The output is the same kind of quote the estimator was producing before, in one-seventh the time. The accuracy is higher because the arithmetic is now deterministic. The consistency across estimators is higher because the rules are encoded once instead of being held in each estimator's head.

Why the calculator pays back so fast

The build cost of a calculator like this is in the range of a single month of operational salary for one estimator. The system handles many estimators simultaneously, runs forever, and improves as the firm encodes additional rules and product variants.

The estimator's reclaimed time is the largest piece. Five minutes per quote times five quotes a day times two hundred working days times several estimators adds up to a year of full-time work, recovered. The firm uses that time to handle more quotes, which converts to more orders, which compounds.
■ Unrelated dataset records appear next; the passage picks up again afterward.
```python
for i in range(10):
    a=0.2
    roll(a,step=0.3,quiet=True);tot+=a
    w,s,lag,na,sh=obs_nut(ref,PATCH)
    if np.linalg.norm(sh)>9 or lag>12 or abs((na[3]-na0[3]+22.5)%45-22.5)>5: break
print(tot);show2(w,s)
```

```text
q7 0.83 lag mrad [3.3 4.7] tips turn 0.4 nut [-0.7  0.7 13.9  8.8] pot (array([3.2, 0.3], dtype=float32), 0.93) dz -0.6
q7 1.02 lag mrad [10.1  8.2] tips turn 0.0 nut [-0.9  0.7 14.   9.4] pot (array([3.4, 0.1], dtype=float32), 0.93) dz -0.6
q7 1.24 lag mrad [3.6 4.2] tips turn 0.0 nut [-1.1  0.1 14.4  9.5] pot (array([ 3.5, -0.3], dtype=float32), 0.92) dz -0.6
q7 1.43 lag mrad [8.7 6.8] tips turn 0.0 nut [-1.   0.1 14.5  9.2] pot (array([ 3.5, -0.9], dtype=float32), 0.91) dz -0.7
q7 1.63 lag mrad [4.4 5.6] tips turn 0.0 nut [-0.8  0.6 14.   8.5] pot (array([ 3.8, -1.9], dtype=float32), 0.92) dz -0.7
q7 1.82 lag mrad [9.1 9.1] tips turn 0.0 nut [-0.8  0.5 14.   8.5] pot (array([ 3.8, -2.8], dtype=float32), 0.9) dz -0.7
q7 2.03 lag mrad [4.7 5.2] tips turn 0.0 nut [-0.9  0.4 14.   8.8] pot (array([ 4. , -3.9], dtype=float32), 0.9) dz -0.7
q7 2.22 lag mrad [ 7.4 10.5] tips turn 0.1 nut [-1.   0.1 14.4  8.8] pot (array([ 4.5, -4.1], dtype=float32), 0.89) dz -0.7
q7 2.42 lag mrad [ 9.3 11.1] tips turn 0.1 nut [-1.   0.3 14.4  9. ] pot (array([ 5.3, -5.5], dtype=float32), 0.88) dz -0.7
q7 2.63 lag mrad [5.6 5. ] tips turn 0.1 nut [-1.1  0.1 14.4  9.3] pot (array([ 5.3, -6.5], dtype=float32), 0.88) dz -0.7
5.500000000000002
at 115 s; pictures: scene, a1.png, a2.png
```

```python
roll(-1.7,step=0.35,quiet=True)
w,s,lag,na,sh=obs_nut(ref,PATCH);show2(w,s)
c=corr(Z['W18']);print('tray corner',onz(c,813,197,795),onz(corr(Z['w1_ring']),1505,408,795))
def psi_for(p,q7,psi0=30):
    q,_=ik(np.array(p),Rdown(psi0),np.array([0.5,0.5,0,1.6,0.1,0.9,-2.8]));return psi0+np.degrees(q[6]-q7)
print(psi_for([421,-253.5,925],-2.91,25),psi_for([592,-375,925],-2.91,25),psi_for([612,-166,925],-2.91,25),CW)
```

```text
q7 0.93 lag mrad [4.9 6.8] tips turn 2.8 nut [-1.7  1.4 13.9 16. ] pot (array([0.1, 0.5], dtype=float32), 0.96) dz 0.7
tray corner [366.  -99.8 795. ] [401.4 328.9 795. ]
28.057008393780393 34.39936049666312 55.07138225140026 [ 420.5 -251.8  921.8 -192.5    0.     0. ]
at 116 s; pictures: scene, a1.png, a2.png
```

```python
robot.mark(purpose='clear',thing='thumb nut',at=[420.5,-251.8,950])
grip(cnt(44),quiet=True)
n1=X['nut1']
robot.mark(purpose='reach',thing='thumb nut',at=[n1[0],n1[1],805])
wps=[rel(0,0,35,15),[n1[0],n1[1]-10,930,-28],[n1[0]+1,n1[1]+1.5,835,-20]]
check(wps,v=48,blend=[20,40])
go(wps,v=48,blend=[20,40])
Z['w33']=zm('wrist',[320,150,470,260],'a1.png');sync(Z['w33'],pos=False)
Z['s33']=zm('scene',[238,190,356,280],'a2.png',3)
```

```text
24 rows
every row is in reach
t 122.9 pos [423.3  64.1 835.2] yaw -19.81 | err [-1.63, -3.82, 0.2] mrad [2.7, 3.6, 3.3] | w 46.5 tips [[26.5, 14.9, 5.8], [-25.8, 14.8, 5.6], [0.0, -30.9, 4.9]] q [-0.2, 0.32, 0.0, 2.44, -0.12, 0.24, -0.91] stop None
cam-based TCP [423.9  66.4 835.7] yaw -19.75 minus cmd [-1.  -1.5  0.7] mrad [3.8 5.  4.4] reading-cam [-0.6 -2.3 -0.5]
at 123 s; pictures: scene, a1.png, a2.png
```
The second piece is win-rate improvement. A customer who can have a configured quote during the same phone call presents differently to the buyer than a customer who has to wait until tomorrow. The buyer's sense that the supplier is on top of their work shapes the decision. Win rates rise when the cycle tightens.

The third piece, hard to measure but real, is the founder's freed attention. A founder who is no longer firefighting estimating bottlenecks has time to think about what the firm should look like in two years. That kind of thinking is what creates the difference between firms that grow and firms that just get busier.

The category this applies to

This pattern applies anywhere the product is custom-configured and the quote requires arithmetic the team is currently doing by hand. Interior hardware. Industrial fabrication. Custom signage. Heavy machinery components. Bespoke furniture. Made-to-measure clothing. Custom packaging.

In every one of these categories, the firm with the right calculator beats the firm without it on speed, accuracy, and operational cost. The buyer experience also shifts because configured quotes feel more professional than handwritten ones.

The reason most firms in these categories do not have the calculator is not technical. It is that nobody has done the math of the current cost and the cost of the build side by side. The work feels normal because everyone in the category does it the same way.

What to build, in order of payback

A calculator-shaped intervention has a clear order of operations.

First, identify the single highest-volume quote shape. Every category has one or two shapes that produce 70 to 80 percent of the quotation work. Start there.

Second, encode the rules. Sit with the estimator for a day. Watch them produce three or four quotes. Capture what they do, in what order, with what reference data. The encoding is the hard work. The software is the easy part.

Third, build the calculator around the encoded rules. The interface matters less than the rules. The estimator is the user; the calculator should produce the result the estimator would have produced manually, faster.

Fourth, deploy alongside the existing workflow for a week. The estimator produces quotes both ways and compares. This builds trust and surfaces edge cases.

Fifth, retire the manual workflow.

This pattern, done well, is the highest-leverage operational intervention available to a custom-configured business. The math favours it overwhelmingly, and yet most firms in the category have not done it.